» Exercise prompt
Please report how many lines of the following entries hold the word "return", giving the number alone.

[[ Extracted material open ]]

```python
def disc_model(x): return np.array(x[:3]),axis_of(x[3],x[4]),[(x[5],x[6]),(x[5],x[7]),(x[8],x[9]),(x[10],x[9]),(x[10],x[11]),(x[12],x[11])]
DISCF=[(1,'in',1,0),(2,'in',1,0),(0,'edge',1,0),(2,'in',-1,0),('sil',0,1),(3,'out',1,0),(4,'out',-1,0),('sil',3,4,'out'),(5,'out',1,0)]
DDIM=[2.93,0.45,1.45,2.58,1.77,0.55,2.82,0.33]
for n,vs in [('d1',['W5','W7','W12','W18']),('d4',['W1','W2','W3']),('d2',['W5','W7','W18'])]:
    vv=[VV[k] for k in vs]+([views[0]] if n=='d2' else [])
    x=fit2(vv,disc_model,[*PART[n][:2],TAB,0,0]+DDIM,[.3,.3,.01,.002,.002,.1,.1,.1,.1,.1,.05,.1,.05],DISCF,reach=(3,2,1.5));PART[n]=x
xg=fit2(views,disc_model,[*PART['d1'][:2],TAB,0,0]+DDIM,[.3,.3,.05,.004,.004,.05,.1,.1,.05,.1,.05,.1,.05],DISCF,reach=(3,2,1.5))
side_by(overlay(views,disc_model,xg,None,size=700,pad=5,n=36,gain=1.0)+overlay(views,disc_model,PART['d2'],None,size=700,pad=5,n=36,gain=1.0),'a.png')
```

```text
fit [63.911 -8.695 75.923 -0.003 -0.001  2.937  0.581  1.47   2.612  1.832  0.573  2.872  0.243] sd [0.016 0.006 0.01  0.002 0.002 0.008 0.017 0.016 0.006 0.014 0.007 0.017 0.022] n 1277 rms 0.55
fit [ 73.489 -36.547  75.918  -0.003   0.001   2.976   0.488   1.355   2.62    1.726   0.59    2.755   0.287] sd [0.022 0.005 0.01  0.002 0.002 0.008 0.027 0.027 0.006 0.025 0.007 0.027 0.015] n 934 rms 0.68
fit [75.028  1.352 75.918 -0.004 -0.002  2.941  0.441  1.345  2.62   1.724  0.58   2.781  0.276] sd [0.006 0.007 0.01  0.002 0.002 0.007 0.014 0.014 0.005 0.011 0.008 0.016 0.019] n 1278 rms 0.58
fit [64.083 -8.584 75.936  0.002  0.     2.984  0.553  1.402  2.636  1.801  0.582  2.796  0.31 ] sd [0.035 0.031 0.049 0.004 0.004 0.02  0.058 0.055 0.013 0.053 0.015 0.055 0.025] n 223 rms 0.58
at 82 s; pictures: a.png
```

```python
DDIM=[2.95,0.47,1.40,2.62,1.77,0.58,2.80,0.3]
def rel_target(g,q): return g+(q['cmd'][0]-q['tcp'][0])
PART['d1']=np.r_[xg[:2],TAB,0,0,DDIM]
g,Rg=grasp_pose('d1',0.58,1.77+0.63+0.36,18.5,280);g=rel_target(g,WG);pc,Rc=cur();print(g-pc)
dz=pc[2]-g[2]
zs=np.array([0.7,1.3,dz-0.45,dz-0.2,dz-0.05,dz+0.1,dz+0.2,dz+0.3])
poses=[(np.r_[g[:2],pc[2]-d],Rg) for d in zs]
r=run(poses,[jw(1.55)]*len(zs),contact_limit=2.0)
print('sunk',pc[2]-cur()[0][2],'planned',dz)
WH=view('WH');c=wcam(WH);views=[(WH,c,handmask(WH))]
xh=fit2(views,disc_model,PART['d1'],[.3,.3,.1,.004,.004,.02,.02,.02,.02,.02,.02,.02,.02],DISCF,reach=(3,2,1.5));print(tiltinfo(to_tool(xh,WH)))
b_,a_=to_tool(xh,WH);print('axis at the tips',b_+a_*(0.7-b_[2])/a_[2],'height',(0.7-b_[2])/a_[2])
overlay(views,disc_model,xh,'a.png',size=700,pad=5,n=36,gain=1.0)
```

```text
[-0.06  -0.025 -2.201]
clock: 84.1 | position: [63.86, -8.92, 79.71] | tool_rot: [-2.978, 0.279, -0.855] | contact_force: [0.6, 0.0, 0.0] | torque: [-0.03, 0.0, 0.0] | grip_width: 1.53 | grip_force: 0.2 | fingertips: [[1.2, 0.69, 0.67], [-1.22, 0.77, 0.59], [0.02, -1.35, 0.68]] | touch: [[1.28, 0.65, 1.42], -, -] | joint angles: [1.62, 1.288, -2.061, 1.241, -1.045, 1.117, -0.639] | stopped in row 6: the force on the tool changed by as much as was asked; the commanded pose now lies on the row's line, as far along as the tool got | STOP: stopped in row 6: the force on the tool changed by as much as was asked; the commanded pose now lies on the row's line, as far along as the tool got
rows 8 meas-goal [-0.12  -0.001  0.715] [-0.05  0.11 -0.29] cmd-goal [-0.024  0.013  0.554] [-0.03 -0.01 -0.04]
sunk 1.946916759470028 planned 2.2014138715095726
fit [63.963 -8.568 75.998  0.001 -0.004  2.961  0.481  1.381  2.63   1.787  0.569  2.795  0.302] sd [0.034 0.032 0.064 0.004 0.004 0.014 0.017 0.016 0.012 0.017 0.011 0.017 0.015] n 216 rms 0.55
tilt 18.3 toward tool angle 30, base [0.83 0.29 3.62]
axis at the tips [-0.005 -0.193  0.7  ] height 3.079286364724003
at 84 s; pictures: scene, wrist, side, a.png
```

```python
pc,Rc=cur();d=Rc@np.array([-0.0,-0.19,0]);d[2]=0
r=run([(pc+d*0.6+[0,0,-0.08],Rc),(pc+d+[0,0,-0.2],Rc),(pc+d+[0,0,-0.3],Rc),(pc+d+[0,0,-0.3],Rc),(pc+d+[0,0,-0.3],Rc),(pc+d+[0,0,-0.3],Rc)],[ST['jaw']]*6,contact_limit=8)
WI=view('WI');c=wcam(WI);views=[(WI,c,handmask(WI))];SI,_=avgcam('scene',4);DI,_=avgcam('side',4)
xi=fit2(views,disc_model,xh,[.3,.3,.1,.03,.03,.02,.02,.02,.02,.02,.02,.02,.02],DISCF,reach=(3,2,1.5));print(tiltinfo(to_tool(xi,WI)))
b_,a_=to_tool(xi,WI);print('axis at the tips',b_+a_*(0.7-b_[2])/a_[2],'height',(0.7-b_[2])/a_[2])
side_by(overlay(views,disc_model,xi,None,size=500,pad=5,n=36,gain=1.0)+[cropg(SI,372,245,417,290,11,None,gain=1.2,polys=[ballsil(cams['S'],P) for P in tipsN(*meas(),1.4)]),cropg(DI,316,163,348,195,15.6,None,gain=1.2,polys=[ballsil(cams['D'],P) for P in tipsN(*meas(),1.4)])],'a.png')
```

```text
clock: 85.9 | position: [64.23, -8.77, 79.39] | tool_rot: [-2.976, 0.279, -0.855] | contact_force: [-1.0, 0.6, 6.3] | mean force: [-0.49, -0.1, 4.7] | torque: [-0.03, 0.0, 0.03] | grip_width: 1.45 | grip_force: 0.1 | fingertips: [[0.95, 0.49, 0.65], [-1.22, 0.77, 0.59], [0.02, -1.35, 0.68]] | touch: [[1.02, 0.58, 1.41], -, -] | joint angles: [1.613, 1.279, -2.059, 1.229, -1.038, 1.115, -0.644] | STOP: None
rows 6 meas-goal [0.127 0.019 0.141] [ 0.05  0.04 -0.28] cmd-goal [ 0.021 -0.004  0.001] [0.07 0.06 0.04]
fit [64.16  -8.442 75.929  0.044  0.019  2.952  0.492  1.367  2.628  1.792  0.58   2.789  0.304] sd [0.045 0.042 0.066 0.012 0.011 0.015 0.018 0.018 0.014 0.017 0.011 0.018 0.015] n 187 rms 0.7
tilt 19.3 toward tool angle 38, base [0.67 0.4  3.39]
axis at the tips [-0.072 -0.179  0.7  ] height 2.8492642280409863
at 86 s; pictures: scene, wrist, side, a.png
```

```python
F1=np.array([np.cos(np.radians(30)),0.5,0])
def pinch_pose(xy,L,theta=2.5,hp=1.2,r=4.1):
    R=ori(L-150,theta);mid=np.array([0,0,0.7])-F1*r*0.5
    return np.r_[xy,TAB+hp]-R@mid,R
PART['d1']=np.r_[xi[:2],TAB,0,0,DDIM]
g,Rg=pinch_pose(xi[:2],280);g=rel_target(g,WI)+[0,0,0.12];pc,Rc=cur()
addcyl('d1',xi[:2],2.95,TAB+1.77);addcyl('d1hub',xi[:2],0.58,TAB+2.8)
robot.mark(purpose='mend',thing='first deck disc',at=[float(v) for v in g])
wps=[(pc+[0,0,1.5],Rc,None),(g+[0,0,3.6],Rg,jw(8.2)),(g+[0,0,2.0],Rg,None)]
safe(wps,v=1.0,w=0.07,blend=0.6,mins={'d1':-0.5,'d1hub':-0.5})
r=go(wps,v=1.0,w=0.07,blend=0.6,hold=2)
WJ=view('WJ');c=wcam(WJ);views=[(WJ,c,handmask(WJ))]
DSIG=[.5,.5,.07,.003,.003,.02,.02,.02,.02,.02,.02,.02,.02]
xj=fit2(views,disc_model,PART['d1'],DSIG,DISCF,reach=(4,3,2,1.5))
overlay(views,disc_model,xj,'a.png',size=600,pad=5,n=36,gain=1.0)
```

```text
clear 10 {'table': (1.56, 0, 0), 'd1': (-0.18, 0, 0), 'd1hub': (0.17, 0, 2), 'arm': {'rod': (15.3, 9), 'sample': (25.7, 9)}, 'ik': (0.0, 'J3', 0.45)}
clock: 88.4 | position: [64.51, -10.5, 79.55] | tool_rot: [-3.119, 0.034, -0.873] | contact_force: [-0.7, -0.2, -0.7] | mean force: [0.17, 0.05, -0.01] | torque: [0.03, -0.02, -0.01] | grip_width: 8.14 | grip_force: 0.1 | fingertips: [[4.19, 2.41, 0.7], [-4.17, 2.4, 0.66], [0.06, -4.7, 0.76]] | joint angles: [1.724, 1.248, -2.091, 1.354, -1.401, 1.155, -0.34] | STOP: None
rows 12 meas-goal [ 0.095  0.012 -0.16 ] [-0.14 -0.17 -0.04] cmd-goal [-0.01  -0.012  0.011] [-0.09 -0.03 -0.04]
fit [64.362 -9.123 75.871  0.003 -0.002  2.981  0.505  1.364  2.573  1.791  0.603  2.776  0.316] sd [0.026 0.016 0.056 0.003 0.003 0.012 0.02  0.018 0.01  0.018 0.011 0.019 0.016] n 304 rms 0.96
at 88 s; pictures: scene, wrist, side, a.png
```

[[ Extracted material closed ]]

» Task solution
3